Conan snorted. “You’d be better off brushing up on your psychic abilities. Telepathy is the only thing I figure got you out of there. The Librarian is a mystery without any clues. We need to find her.”
For pretty much the first time in his adult life, he was having a hard time maintaining objectivity as he drove into El Padre. He’d wanted to pound Magnus on the back and jump for joy when they’d found him alive. He wanted to crow his triumph to the world. But Oswins weren’t equipped for expressing emotion.
And beyond his mind-bending joy in finding his brother alive was the nagging concern about what Dorrie would do now that she didn’t need him anymore.
She’d said she loved him, but Conan figured that was just the heat of the moment, adrenaline or something. He wasn’t the kind of person that people loved. He wasn’t entirely certain he knew what love meant. He supposed, if he was lucky, they could take it slow and figure it out.
He just knew he didn’t want to let her go yet, which was unsettling enough.
He wasn’t given much choice. Every light in Oz’s house was still on when they drove up. Amy and the kids poured out before Conan could turn off the engine. Bo and Dorrie rubbed their eyes and sleepily unbuckled their seatbelts.

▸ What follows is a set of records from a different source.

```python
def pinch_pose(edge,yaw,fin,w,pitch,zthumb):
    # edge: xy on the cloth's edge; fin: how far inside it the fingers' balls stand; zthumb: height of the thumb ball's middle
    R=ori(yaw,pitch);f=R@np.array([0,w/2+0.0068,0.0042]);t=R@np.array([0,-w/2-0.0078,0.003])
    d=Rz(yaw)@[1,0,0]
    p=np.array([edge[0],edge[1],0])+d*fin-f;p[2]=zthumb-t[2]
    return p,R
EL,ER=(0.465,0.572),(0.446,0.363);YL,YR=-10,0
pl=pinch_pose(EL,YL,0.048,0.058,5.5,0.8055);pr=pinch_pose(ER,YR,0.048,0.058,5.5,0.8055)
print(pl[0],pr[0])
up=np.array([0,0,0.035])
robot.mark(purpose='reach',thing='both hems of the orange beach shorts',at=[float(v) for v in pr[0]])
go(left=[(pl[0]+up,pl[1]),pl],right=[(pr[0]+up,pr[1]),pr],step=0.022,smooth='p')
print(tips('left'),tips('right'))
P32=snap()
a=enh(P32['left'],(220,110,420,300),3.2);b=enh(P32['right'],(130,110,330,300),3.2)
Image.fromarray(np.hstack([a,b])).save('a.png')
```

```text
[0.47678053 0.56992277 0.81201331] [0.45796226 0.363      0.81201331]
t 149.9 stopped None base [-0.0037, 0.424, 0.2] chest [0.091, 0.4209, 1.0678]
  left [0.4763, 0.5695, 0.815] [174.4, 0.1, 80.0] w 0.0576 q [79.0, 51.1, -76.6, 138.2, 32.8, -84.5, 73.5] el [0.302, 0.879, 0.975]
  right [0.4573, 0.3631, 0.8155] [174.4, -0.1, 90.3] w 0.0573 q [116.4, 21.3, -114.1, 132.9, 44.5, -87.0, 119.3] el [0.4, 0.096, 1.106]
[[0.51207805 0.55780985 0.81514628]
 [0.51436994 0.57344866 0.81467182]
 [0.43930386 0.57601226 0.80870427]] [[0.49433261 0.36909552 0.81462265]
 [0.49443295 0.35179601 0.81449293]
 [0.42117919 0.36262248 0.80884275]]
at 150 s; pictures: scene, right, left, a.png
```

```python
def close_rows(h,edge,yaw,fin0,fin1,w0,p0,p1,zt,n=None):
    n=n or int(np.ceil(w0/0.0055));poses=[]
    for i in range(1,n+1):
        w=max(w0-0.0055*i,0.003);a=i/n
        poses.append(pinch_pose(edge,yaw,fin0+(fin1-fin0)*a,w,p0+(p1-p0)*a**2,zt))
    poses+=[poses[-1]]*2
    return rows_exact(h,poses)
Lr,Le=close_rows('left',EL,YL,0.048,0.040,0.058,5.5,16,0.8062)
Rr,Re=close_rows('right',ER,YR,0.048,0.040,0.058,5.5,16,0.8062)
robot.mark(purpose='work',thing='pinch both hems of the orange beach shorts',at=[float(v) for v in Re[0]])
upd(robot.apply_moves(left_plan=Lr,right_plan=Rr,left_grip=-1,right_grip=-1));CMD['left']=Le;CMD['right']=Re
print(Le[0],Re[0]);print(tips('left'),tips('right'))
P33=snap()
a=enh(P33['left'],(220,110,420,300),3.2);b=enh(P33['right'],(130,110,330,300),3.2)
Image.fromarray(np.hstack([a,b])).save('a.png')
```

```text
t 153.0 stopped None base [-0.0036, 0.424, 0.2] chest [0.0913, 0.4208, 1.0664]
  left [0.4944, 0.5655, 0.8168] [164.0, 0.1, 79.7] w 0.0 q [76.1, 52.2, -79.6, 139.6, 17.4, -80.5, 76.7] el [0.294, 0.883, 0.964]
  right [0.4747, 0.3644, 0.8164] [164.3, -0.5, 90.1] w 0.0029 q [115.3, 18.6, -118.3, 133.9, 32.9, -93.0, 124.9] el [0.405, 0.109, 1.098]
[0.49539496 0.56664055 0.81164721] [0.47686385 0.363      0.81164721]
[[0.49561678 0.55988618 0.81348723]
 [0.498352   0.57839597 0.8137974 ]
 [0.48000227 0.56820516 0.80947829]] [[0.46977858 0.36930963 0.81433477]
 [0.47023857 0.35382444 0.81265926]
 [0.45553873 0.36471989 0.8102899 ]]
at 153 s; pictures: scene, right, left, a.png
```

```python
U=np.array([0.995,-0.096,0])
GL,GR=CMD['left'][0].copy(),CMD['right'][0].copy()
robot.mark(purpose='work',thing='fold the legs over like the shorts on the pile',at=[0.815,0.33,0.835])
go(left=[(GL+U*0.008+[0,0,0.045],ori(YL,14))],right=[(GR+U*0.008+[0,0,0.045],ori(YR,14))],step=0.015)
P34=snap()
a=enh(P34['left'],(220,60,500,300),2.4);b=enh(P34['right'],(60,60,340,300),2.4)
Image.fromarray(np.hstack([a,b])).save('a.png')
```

Magnus had promised to return to the base and report, keeping the whole operation under cover while Bo took a slight detour. Magnus stayed in the front seat, obviously ill at ease with the family reunion. Since his wife’s suicide, he was damaged goods, uncomfortable even with his own family. He and Oz exchanged a few gruff words through the open window.
After stepping out to hug the kids, Dorrie leaned in the Humvee’s driver window to kiss Conan on his cheek. “Are you staying the night?”
He wanted a hell of a lot more than a kiss, but he didn’t think they’d have the privacy for what he wanted out here. He tugged her head back down and used a lot of tongue to show her what he wanted before asking, “I have to take Magnus to the base. Come back with me.”
She looked over to her brother and his family, then glanced at Magnus, who watched them with curiosity. She shook her head of curls. “I can’t. I may have to referee a family argument. And then I have to find a life.”
That sounded like dismissal to him. Maybe he’d send her a bill in the morning. For now, Conan geared up the car and stoically nodded. “Call,” he ordered, before driving off.
***
Dorrie fought the sinking sensation in her middle as Conan casually drove out of her life. She’d hired him to do a job, and now he was off to his next adventure. The unbelievable, earth-shaking sex had probably been normal to him.
She supposed, now that she knew she could get close to a man without falling apart, she might find another relationship, one with a man who at least communicated occasionally. But it would be a long time before she could pry Conan out of her heart.
He’d said to call him, but she wouldn’t. Not if he didn’t call her first. He may have taught her confidence, but she would never be aggressive. She needed a man who could accept that.
Watching the kids clinging to her brother, Dorrie thought maybe she could serve other purposes for a while, bury the heartache, and find a sliver of happiness of her own.
“Hey, babes, let’s go read Harry Potter. Let your mom and dad talk for a while, okay?” she called to the kids. They were demanding their father’s attention while Bo and Amy stared helplessly at each other across the driveway.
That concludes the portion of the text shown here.